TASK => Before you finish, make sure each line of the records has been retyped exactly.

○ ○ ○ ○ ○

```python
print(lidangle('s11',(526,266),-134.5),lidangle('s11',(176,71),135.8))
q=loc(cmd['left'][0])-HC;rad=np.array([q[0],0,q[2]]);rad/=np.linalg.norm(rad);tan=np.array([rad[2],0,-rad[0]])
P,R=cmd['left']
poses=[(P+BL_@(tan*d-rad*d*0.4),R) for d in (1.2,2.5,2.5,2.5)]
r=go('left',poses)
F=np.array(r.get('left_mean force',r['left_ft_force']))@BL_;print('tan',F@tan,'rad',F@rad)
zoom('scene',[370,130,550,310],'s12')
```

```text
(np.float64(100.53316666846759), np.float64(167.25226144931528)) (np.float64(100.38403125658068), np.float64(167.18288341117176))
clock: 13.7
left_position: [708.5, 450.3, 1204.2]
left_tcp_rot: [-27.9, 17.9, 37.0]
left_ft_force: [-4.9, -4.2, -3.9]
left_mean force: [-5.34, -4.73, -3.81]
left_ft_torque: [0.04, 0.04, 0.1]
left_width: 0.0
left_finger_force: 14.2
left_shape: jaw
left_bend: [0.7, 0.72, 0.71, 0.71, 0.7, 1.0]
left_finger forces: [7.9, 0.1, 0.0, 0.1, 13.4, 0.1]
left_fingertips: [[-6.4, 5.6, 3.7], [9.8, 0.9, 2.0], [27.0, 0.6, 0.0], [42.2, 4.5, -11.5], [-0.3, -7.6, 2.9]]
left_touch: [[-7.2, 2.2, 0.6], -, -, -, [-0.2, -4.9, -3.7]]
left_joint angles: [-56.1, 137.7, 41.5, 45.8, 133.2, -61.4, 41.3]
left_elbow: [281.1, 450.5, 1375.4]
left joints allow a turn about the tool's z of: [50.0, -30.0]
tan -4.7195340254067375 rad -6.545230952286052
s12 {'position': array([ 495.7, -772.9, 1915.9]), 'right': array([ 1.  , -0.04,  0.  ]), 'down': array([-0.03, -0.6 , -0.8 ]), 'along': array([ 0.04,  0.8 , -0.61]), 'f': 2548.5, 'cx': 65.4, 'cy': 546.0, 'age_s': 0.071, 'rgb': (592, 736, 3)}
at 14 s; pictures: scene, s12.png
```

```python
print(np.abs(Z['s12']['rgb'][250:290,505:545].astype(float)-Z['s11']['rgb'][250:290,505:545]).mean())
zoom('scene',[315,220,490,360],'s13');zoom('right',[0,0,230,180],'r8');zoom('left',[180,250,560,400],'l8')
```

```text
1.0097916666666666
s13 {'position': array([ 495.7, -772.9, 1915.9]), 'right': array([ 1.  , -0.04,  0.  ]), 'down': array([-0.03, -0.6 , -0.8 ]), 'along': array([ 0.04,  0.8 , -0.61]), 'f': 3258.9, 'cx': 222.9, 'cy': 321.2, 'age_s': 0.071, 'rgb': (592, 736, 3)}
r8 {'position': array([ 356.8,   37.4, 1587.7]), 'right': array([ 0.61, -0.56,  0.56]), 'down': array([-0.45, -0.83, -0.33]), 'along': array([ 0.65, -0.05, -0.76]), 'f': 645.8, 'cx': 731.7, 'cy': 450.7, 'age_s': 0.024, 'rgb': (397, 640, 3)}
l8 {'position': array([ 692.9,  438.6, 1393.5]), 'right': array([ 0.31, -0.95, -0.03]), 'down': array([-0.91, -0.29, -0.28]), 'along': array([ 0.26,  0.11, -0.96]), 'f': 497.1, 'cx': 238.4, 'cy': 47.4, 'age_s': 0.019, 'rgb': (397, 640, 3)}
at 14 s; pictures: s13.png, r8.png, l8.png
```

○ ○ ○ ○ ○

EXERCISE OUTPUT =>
```python
print(lidangle('s11',(526,266),-134.5),lidangle('s11',(176,71),135.8))
q=loc(cmd['left'][0])-HC;rad=np.array([q[0],0,q[2]]);rad/=np.linalg.norm(rad);tan=np.array([rad[2],0,-rad[0]])
P,R=cmd['left']
poses=[(P+BL_@(tan*d-rad*d*0.4),R) for d in (1.2,2.5,2.5,2.5)]
r=go('left',poses)
F=np.array(r.get('left_mean force',r['left_ft_force']))@BL_;print('tan',F@tan,'rad',F@rad)
zoom('scene',[370,130,550,310],'s12')
```

```text
(np.float64(100.53316666846759), np.float64(167.25226144931528)) (np.float64(100.38403125658068), np.float64(167.18288341117176))
clock: 13.7
left_position: [708.5, 450.3, 1204.2]
left_tcp_rot: [-27.9, 17.9, 37.0]
left_ft_force: [-4.9, -4.2, -3.9]
left_mean force: [-5.34, -4.73, -3.81]
left_ft_torque: [0.04, 0.04, 0.1]
left_width: 0.0
left_finger_force: 14.2
left_shape: jaw
left_bend: [0.7, 0.72, 0.71, 0.71, 0.7, 1.0]
left_finger forces: [7.9, 0.1, 0.0, 0.1, 13.4, 0.1]
left_fingertips: [[-6.4, 5.6, 3.7], [9.8, 0.9, 2.0], [27.0, 0.6, 0.0], [42.2, 4.5, -11.5], [-0.3, -7.6, 2.9]]
left_touch: [[-7.2, 2.2, 0.6], -, -, -, [-0.2, -4.9, -3.7]]
left_joint angles: [-56.1, 137.7, 41.5, 45.8, 133.2, -61.4, 41.3]
left_elbow: [281.1, 450.5, 1375.4]
left joints allow a turn about the tool's z of: [50.0, -30.0]
tan -4.7195340254067375 rad -6.545230952286052
s12 {'position': array([ 495.7, -772.9, 1915.9]), 'right': array([ 1.  , -0.04,  0.  ]), 'down': array([-0.03, -0.6 , -0.8 ]), 'along': array([ 0.04,  0.8 , -0.61]), 'f': 2548.5, 'cx': 65.4, 'cy': 546.0, 'age_s': 0.071, 'rgb': (592, 736, 3)}
at 14 s; pictures: scene, s12.png
```

```python
print(np.abs(Z['s12']['rgb'][250:290,505:545].astype(float)-Z['s11']['rgb'][250:290,505:545]).mean())
zoom('scene',[315,220,490,360],'s13');zoom('right',[0,0,230,180],'r8');zoom('left',[180,250,560,400],'l8')
```

```text
1.0097916666666666
s13 {'position': array([ 495.7, -772.9, 1915.9]), 'right': array([ 1.  , -0.04,  0.  ]), 'down': array([-0.03, -0.6 , -0.8 ]), 'along': array([ 0.04,  0.8 , -0.61]), 'f': 3258.9, 'cx': 222.9, 'cy': 321.2, 'age_s': 0.071, 'rgb': (592, 736, 3)}
r8 {'position': array([ 356.8,   37.4, 1587.7]), 'right': array([ 0.61, -0.56,  0.56]), 'down': array([-0.45, -0.83, -0.33]), 'along': array([ 0.65, -0.05, -0.76]), 'f': 645.8, 'cx': 731.7, 'cy': 450.7, 'age_s': 0.024, 'rgb': (397, 640, 3)}
l8 {'position': array([ 692.9,  438.6, 1393.5]), 'right': array([ 0.31, -0.95, -0.03]), 'down': array([-0.91, -0.29, -0.28]), 'along': array([ 0.26,  0.11, -0.96]), 'f': 497.1, 'cx': 238.4, 'cy': 47.4, 'age_s': 0.019, 'rgb': (397, 640, 3)}
at 14 s; pictures: s13.png, r8.png, l8.png
```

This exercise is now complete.